Hospitality Industry Legal Risks: Amended "Americans With Disabilities Act" (ADA) Became Law On May 24 With Potential For "Increased Frequency Of Litigation Losses"; Management Must Improve Accomodation Efforts

“…under the amended act, an employee who suffers from depression may be able to function quite normally with the aid of medication but will still be considered to be disabled and will need to receive accommodation….”

“…the frequency of discrimination claims will likely increase — as will the frequency of litigation losses — but she says the severity of individual claims will likely not change all that much, with class actions in this field being a rarity…”
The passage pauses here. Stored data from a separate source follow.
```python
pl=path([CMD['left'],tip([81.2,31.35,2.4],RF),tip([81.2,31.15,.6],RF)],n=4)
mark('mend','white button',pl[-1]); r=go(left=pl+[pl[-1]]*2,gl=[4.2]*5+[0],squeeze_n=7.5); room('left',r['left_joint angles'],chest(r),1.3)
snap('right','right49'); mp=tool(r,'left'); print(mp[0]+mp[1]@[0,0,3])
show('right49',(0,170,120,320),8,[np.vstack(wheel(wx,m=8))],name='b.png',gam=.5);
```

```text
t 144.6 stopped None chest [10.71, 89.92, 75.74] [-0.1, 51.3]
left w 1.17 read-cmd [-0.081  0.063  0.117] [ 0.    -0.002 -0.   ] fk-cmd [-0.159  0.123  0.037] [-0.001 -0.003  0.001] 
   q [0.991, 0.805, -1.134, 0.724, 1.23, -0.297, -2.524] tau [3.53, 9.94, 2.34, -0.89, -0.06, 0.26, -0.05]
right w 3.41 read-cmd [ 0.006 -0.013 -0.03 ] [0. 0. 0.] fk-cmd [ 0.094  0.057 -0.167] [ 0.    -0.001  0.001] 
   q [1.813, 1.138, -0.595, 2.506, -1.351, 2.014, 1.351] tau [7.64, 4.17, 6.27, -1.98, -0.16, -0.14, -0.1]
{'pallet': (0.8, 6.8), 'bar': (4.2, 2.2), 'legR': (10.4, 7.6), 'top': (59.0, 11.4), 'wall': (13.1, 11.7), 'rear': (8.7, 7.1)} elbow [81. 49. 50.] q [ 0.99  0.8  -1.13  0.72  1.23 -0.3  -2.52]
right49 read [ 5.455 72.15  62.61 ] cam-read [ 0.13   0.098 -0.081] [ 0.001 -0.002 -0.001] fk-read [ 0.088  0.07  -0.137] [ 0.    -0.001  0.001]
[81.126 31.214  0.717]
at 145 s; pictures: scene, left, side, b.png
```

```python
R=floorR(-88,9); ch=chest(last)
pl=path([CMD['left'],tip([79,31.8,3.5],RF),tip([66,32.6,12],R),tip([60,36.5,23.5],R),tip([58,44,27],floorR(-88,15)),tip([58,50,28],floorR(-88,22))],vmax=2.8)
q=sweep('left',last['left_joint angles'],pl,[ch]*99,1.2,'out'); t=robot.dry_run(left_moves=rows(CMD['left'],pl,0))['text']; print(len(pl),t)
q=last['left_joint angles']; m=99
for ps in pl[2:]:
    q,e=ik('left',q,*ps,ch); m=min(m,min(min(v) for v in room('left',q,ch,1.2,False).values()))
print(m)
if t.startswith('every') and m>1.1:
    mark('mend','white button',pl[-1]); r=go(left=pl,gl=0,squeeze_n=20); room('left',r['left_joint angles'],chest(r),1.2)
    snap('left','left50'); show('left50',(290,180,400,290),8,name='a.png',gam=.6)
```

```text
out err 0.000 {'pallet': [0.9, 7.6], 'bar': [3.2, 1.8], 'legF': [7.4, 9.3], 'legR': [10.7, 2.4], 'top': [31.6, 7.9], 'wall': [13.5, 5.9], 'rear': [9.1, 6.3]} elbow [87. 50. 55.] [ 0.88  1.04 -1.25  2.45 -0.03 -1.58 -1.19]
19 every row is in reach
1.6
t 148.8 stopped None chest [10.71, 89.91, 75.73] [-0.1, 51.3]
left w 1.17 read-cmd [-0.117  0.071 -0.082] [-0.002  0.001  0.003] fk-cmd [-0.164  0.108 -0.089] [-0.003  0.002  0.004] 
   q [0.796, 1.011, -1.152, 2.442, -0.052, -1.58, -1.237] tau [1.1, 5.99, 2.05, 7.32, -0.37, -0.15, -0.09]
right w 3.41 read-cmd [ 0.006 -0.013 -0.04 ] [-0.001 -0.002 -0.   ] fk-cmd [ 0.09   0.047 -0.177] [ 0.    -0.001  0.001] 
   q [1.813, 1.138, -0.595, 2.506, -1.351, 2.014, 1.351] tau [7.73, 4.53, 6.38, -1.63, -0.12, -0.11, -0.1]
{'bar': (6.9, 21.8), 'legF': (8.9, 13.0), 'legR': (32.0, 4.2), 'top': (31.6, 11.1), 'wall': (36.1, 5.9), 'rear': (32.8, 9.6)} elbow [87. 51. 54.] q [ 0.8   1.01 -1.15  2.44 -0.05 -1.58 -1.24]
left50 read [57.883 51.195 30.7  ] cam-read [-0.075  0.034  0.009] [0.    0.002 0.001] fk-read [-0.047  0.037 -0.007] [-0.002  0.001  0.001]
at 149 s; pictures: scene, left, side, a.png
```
Existing employment-practices liability insurance policies shouldn’t have to be rewritten or modified, she says. “We would push back on any attempt to limit coverage just because the act has been expanded.”

Employers, however, should be integrating their disability-management programs to include non-occupationally injured and ill employees, and not just workers’ compensation cases, according to Pimentel.

“That is the big trend, and by the way, from an ADA-compliance standpoint, I recommend employers take a close look at doing that,” Pimentel says.

Employers should also be revisiting how much training they are doing among their supervisors on employee etiquette, language and comfort levels in communicating with disabled employees, he advises.

“Talking to them about their needs for accommodation is … an enforced requirement under the law,” Pimentel says.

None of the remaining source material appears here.